Las canciones fueron marcando el pulso emocional de la noche. Caminando por la vida elevó la energía del recinto. Más adelante, Violinista en tu tejado se convirtió en uno de los momentos más coreados del concierto. Desde distintos puntos del Arena Park, las voces se unieron en un solo coro.
La gente siguió llegando incluso media hora después de iniciado el espectáculo. La lluvia y la dificultad para encontrar estacionamiento complicaron el tránsito en la vía a Samborondón, pero el flujo de asistentes no se detuvo.
En otro momento del concierto, antes de interpretar Cenizas en la eternidad, conocida también como Quiero ser guerrero, el cantante le pidió al público encender las luces de sus celulares. Más de cuatro mil pantallas iluminaron el recinto y crearon un mar de luces frente al escenario.
Durante Mírame, Melendi confesó que cree haber descubierto “el secreto del amor”. Lo dijo con una sonrisa, consciente de que muchas de sus canciones nacieron en otra etapa de su vida. “No quiero ser pesado con el tema de la edad”, bromeó después.
El concierto terminó cerca de las 23:00. La lluvia siguió mojando la calzada. En el interior del Arena Park, las canciones habían convertido la noche en una celebración compartida.
Entre los clásicos y su nueva etapa
El concierto de Melendi en Arena Park también funcionó como un recorrido por las canciones que han marcado sus más de dos décadas de carrera.
A lo largo de la noche, el artista combinó temas que forman parte de la memoria colectiva de su público con composiciones de etapas más recientes.
El repertorio incluyó canciones como Hijos del mal, Tocado y hundido y Con solo una sonrisa que elevaron rápidamente la energía del recinto.
Durante el show también sonaron temas como Sin remitente y Desde que estamos juntos, que permitieron recorrer distintas etapas del repertorio del cantautor español. En el tramo final del concierto llegaron canciones como Destino o casualidad, Cheque al portamor, La promesa, Canción de amor caducada y Lágrimas desordenadas, con las que cerró la noche.
En medio de este repaso por su trayectoria, Melendi también presentó Fecha de caducidad, su más reciente sencillo y el primer adelanto de su próximo proyecto musical. El tema marca su regreso a las canciones inéditas después de cinco años y abre una nueva etapa en su carrera.
La canción aborda una idea recurrente en su discurso durante el concierto: la forma en que cambian las relaciones con el paso del tiempo.

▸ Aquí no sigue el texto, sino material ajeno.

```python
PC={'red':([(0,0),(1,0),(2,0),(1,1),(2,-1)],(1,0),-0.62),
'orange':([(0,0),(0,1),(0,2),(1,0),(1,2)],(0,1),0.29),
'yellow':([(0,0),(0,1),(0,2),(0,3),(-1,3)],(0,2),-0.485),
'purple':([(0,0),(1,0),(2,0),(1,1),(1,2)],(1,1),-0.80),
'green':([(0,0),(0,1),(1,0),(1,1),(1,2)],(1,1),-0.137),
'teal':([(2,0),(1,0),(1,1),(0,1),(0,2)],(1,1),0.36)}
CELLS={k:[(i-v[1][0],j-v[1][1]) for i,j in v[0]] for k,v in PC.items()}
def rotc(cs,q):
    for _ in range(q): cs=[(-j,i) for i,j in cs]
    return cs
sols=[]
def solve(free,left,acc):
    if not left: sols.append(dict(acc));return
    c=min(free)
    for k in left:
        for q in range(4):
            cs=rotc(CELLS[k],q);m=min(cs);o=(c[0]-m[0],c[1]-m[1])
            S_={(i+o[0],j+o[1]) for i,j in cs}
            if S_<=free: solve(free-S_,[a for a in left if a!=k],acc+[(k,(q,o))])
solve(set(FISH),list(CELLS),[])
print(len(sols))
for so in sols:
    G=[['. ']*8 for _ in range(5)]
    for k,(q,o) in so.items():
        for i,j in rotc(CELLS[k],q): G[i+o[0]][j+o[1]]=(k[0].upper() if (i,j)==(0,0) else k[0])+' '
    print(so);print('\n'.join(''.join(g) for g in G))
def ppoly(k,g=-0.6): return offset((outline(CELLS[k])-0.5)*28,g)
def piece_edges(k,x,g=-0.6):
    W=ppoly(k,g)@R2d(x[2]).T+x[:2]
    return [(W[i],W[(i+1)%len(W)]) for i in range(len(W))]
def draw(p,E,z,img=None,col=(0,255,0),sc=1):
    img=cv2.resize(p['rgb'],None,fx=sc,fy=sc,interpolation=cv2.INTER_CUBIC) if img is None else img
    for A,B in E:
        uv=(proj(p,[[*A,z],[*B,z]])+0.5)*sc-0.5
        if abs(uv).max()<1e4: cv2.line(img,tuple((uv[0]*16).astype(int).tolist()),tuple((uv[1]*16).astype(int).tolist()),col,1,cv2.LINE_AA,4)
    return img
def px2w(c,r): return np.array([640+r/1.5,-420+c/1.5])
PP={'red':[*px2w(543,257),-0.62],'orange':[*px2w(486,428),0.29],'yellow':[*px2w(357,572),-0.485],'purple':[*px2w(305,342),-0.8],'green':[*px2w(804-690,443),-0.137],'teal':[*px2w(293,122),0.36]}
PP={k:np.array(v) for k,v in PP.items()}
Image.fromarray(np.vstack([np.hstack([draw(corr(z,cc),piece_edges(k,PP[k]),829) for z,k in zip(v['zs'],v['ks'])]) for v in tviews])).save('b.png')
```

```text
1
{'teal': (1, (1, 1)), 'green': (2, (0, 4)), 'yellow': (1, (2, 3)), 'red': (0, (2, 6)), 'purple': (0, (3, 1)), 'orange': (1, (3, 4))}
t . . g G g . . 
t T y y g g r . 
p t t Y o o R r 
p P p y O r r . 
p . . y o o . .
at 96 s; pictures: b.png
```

En una de sus estrofas, el cantante resume el espíritu del tema con una frase que conecta con el tono reflexivo de muchas de sus letras: “Muchas veces se confunde querer con comodidad”.
Más que hablar de rupturas repentinas, Fecha de caducidad se detiene en esos vínculos que se transforman lentamente, cuando la costumbre reemplaza a la intensidad inicial. Con esta canción, Melendi introduce una mirada más madura sobre el amor, un tema que ha acompañado buena parte de su repertorio y que continúa siendo uno de los ejes de su propuesta musical.